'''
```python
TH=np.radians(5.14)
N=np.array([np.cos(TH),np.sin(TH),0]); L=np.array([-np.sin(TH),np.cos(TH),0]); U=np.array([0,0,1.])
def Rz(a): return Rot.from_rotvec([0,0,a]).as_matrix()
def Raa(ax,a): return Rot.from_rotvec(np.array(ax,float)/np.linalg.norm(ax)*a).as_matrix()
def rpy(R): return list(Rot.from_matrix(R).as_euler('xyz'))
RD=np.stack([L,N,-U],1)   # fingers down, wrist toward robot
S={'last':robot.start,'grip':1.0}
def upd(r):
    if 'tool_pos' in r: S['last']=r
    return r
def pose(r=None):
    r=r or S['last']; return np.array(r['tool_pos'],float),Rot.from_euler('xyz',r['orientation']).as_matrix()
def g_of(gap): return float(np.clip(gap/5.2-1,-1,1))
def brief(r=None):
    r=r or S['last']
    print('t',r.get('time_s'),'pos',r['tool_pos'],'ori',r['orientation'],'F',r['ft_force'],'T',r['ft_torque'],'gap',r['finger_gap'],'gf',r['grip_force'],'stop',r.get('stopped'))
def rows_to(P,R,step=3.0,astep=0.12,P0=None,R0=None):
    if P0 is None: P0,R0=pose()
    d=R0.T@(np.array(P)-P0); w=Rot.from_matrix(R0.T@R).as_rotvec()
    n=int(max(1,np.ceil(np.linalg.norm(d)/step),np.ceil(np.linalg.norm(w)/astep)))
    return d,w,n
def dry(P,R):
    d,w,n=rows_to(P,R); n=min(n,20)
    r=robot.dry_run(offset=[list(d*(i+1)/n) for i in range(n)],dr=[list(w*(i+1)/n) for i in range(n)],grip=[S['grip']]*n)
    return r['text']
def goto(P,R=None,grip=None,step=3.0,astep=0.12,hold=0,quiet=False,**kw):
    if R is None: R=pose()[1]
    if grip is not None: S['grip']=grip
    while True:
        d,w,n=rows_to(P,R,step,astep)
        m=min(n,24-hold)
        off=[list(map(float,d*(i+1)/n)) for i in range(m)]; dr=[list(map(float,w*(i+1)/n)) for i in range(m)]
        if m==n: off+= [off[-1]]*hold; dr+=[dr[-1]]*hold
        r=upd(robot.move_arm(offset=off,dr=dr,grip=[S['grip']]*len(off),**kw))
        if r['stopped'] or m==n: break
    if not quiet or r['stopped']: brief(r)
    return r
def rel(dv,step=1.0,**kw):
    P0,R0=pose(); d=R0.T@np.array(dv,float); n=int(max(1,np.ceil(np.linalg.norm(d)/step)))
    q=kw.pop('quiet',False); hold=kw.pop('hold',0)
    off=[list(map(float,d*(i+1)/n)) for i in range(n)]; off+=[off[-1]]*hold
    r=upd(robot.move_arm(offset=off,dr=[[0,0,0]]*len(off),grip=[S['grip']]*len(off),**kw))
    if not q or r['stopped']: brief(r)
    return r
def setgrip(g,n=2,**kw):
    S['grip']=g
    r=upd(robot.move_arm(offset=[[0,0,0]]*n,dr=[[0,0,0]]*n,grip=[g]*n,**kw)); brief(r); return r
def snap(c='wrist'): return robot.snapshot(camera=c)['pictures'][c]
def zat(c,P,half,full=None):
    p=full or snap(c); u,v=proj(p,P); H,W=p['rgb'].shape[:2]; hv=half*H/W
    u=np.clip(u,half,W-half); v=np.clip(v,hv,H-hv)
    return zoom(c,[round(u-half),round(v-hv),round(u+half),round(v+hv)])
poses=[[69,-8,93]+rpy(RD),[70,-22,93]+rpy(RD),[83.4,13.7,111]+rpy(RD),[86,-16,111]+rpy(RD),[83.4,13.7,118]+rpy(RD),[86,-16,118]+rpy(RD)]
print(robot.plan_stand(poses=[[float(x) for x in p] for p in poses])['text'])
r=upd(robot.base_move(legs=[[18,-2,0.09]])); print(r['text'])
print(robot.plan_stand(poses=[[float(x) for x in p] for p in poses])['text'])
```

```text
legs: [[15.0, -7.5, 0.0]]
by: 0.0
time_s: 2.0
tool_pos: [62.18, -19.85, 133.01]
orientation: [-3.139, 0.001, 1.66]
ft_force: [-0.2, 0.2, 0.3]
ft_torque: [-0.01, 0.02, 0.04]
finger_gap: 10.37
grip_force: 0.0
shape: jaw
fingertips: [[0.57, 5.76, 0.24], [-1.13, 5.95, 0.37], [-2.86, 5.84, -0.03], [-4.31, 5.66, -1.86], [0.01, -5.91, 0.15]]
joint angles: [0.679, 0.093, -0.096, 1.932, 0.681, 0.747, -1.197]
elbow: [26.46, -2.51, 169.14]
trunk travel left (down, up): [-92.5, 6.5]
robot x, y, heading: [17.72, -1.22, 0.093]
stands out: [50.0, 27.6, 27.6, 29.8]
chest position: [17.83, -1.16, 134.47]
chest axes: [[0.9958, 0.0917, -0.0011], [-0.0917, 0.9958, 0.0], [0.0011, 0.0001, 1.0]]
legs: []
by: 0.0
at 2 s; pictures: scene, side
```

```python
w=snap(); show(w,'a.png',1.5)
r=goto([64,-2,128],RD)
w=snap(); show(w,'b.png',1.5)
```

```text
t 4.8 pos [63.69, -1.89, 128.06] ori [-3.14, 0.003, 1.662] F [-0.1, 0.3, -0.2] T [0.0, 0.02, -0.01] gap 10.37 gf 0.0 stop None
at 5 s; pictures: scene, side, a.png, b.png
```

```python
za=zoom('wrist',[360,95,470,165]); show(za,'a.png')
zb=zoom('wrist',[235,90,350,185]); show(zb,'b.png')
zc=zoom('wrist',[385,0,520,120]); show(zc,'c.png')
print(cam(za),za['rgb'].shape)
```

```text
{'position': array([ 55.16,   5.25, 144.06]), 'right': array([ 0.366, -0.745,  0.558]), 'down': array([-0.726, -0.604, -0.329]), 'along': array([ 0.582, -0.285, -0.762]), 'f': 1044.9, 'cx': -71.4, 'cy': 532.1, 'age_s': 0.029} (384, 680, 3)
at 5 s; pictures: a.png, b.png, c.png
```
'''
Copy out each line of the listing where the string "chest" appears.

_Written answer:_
chest position: [17.83, -1.16, 134.47]
chest axes: [[0.9958, 0.0917, -0.0011], [-0.0917, 0.9958, 0.0], [0.0011, 0.0001, 1.0]]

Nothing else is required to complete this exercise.